Trusting God isn't easy for me; especially when things don't appear to be going well.  Truth be told I guess I'm selfish; I want things my way.  But life doesn't work that way and I've got to mature in my faith to where I trust God no matter what.

Do you find trusting God easy or difficult?  Why?

Friday, July 27, 2012

Executive secretaries and the voice of God

Something interesting happened at work today.

To put the event into context: I've been struggling at work since since that Terrible Tuesday meeting. I've struggled to get myself in to work in the morning and I've struggled with my attitude and emotions. But I've always become caught up in the tasks that comprise my day and given myself over to the completion of the seemingly unending tasks set before me to run the current program, work on audit corrections, see to it that our processes become entrenched, ensure that the new staff are trained, and pull together all the pieces that make up the opening of the new program next door.

 At the end of 11 hour days I find myself exhausted and nodding off to sleep by around 9PM in the evening. Only to wake up around 2AM with thoughts swirling around in my head. I've tried to put into practice Philippians 4:6-7 and not worry about all that there is to be unhappy about my unfair treatment at work; to trust and praise God instead. But in the very early hours of this morning I just couldn't seem to do it. I'd started reading The Cure this week and have decided to read and think on a chapter each week. Although I can't say that I've found the book well written so far, I was deeply moved by the theme of choosing to trust God that dominated the first chapter. In those angst filled pre-dawn morning hours today I talked with God about how I want to trust Him but just can't seem to do it. It seemed as if the Holy Spirit brought Ephesians 2:8-9 to my mind; that it is God who, by His grace, gives us the gift of the ability to have faith, or trust, in Him.

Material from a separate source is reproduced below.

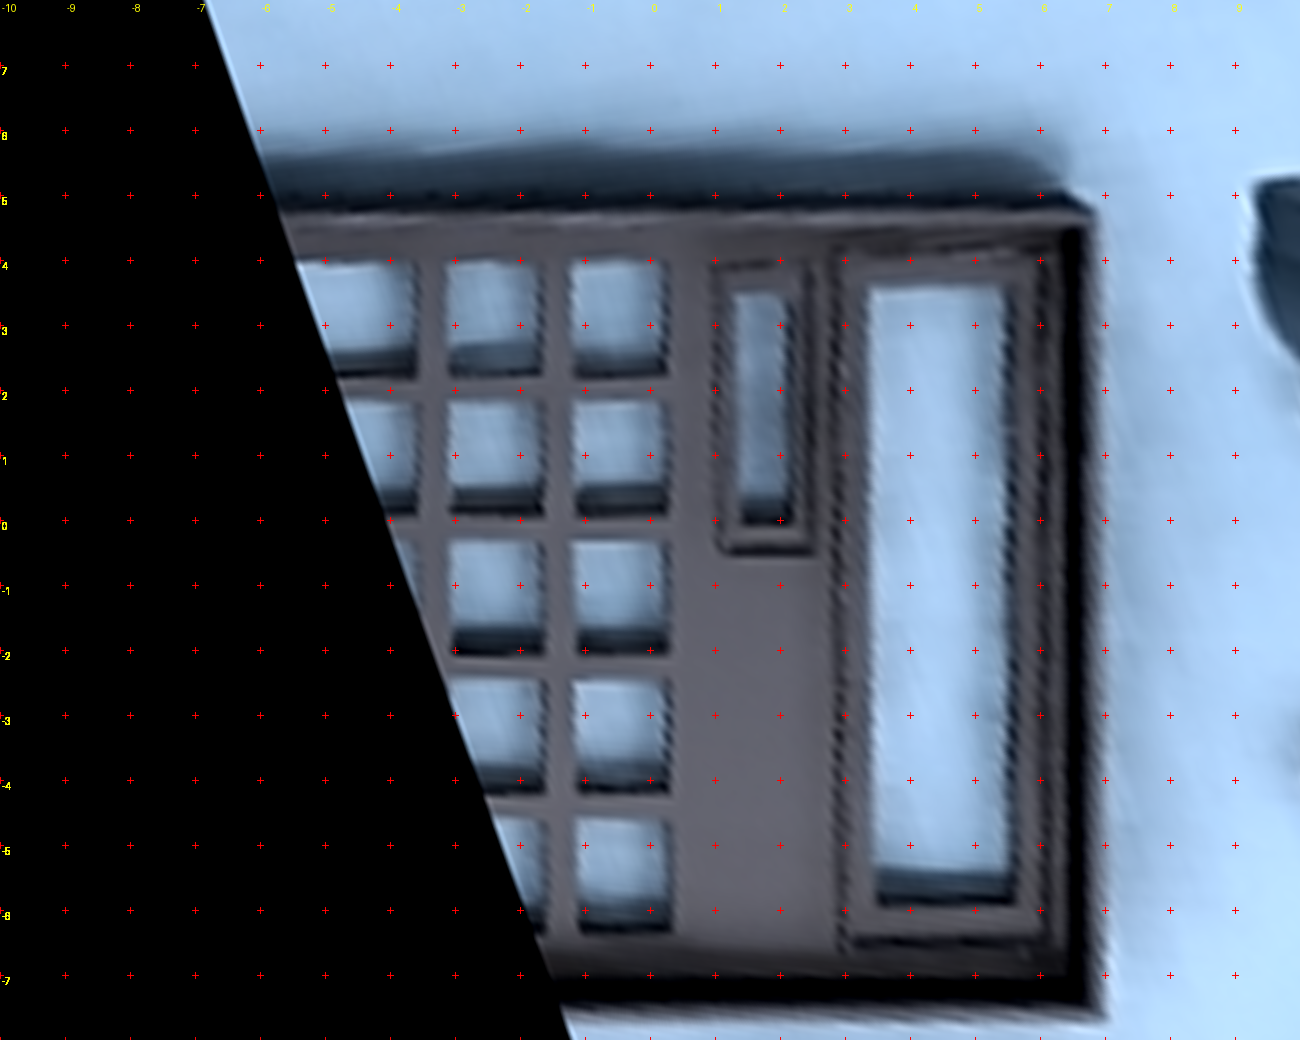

So it is in this context that I drug myself in to work this morning. All the while wanting desperately to stay home.

Then God spoke to me.

And He did it through the warden's executive secretary.

I don't even know that she's a follower of God. She's a delightful person and she and I have always gotten along well but she's never indicated any faith to me so far in the almost year that we've worked together. But today she came to my office for some documents and she came in. She'd just found out about my demotion and began to speak to me. I expressed how much this has hurt me and voiced feelings of failure even though on another level I don't' feel like I've done anything wrong. She told me to look at her; then she said that I have done nothing wrong. She said that because that detainee died 3 weeks after we sent him to the acute hospital, everyone was looking for someone on whom to blame the death.  She said that, unfortunately, that someone ended up being myself and the former warden. She told me that I'm a lot like the former warden in that we both give everything we've got, put our entire hearts into our jobs, which is why my heart is now broken. But she told me that she wants me to know that she knows I've done right and respects me tremendously and wants to make sure that I know that several people in "high positions" respect me as well. Then she went off into how this is bad company to work for because they treat their people wrong. After she left my spirit felt encouraged. The despair with which I'd been struggling was lifted. It was as if God spoke through her right to my heart and said the words I so needed to hear.  

Have you ever experienced a time when it seemed like God spoke through someone else directly to you?